SOP UBI - Sebelum warung makan Sop Ubi Datu Museng berdiri di era 1950-an, sop ubi adalah makanan tradisional khas Makassar yang tidak terlalu populer. Jangankan di luar kota, masyarakat Makassar sendiri pun masih banyak yang asing dengan masakan yang satu ini. BLOGKATAHATIKU/IST
Sop Ubi Datu Museng
Kuliner Turun Temurun Khas Makassar

BLOGKATAHATIKU - Sebelum warung makan Sop Ubi Datu Museng berdiri di era 1950-an, sop ubi adalah makanan tradisional khas Makassar yang tidak terlalu populer. Jangankan di luar kota, masyarakat Makassar sendiri pun masih banyak yang asing dengan masakan yang satu ini.
Padahal, sop ubi merupakan salah satu kuliner tradisional dengan bahan ubi kayu atau singkong yang mudah diperoleh di Makassar pada waktu itu. Lambat laun, dengan kehadiran Sop Ubi Datu Museng, makanan berkuah mirip soto ini mulai dikenal, khususnya masyarakat Kota Makassar. Dengan kombinasi berbagai macam bahan seperti bihun, telur, irisan daging, tauge, kacang tanah, dan sebagainya, Sop Ubi Datu Museng pun menjadi salah satu “ikon” kulier di Kota Anging Mammiri ini.
Warung makan Sop Ubi Datu Museng,yang dulunya terletak di dalam lorong ini awalnya dirintis oleh H Abd Rasyid Dg Gassing, kemudian dilanjutkan oleh anaknya Hj Habiba Dg Sibo yang sekarang dikelola oleh anaknya, Husain yang berada di Jalan Bontolempangan, Makassar.
Meskipun dulu letaknya di sebuah gang sempit, namun usaha turun temurun ini sudah memiliki banyak pelanggan, dan senantiasa meramaikan tempat tersebut. Kini warung yang telah berpindah alamat di Jalan Bontolempangan Makassar ini telah memiliki tempat yang strategis. Sebelumnya Sop Ubi Datu Museng ini telah membuka cabang di Trans Mall Makassar (TSM), dan sebuah cabang di Kampus Universitas Hasanuddin, Makassar.
“Sebelumnya, kami juga buka cabang di Jalan AP Pettarani dan Jalan Perintis Kemerdekaan, tetapi berhubung lokasinya tidak memadai dan kurang tempat parkir, jadi terpaksa ditutup,” ujar Husain ketika ditemui beberapa waktu lalu di tempatnya berjualan.
Penampilan hidangan ini cukup sederhana. Disajikan di piring cekung, bukan di mangkuk layaknya makanan berkuah lainnya. Porsinya cukup mengenyangkan untuk makan siang maupun makan malam.

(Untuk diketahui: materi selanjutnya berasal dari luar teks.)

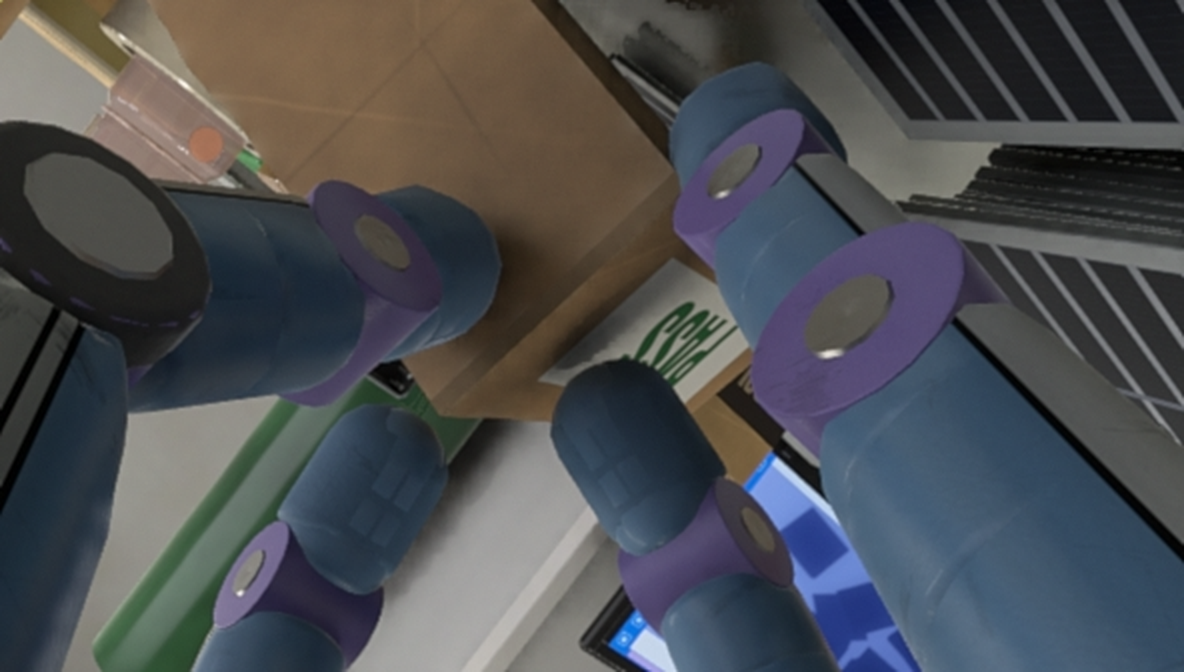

Nona Rika, salah seorang pengunjung berdarah Tionghoa mengakui keunggulan citarasa dari Sop Ubi Datu Museng ini. “Saya menyukai Sop Ubi Datu Museng ini karena rasanya nasional sekali. Bagi saya, kuah sopnya secara karakteristik seperti soto, dan inilah yang membedakan Sop Ubi Datu Museng dengan sop ubi-sop ubi lainnya. Apalagi, harga makanan lezat ini juga tergolong cukup murah yakni Rp 15 ribu per porsi,” terangnya.
Meskipun warung makan Sop Ubi Datu Museng ini telah 52 tahun berada di dalam lorong, akan tetapi tidak pernah sepi dari pengunjung, mulai pegawai kantoran, birokrat, maupun masyarakat Kota Makassar sendiri. Bahkan, para pecinta kuliner lainnya seperti turis dan ekspariat.

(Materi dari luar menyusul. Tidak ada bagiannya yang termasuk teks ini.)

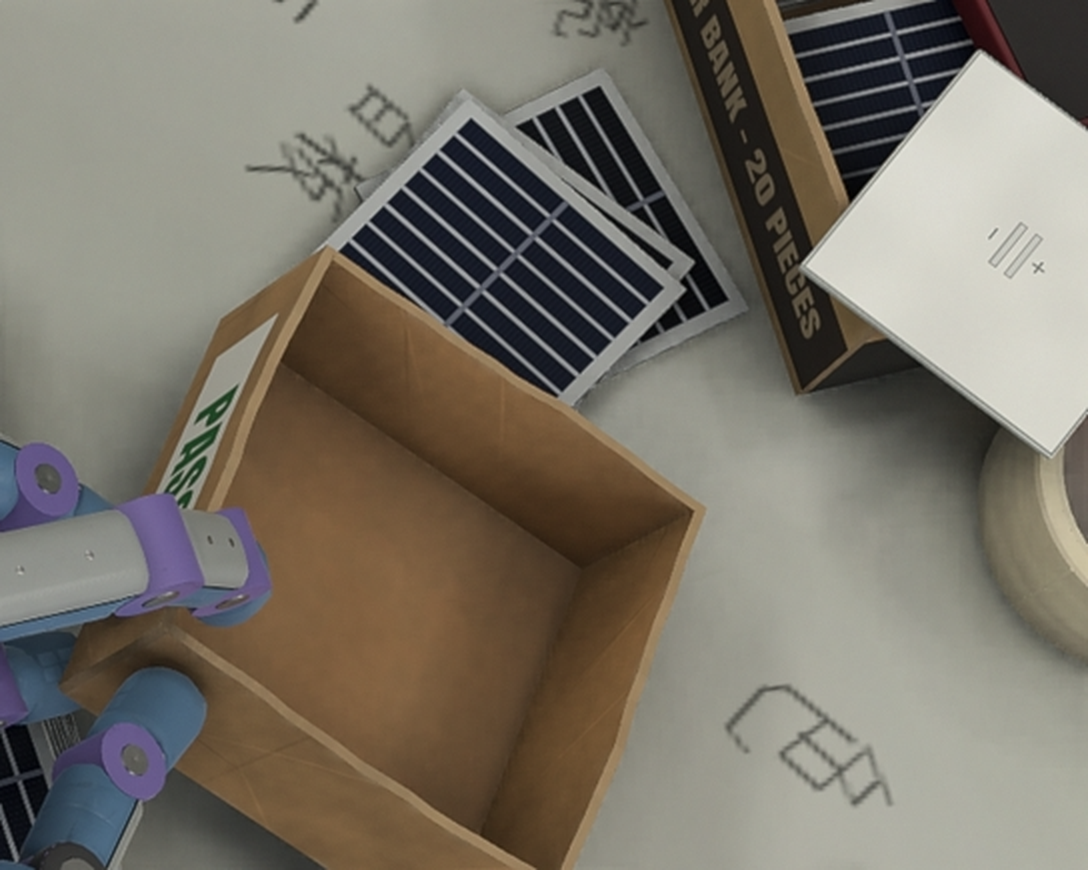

“Bahkan Wali Kota Makassar Ilham Arief Sirajuddin dan Wakil Wali Kota Soepomo Guntur pun menjadikan warung makan ini sebagai tempat favorit kuliner mereka,” ungkap Husan.
Selain itu, sambungnya, banyak pejabat pemerintahan yang mampir ke warung makannya, dan komentar mereka rata-rata memuji kelezatan Sop Ubi Datu Museng racikan temurun keluarganya.
Menyoal omset, Husain mengaku mampu meraup hingga Rp 90 juta per bulan. “Untuk bahan dasar ubi sendiri, kami menghabiskan 50 kilogram per harinya. Sedangkan telur, kami bisa menghabiskan hingga lima krak per harinya,” bebernya.
Selain menjual sop ubi, Sop Ubi Datu Museng juga menyediakan beraneka minuman seperti jus dan teh manis. Warung makan ini buka jam 07.00 Wita hingga 22.00 Wita.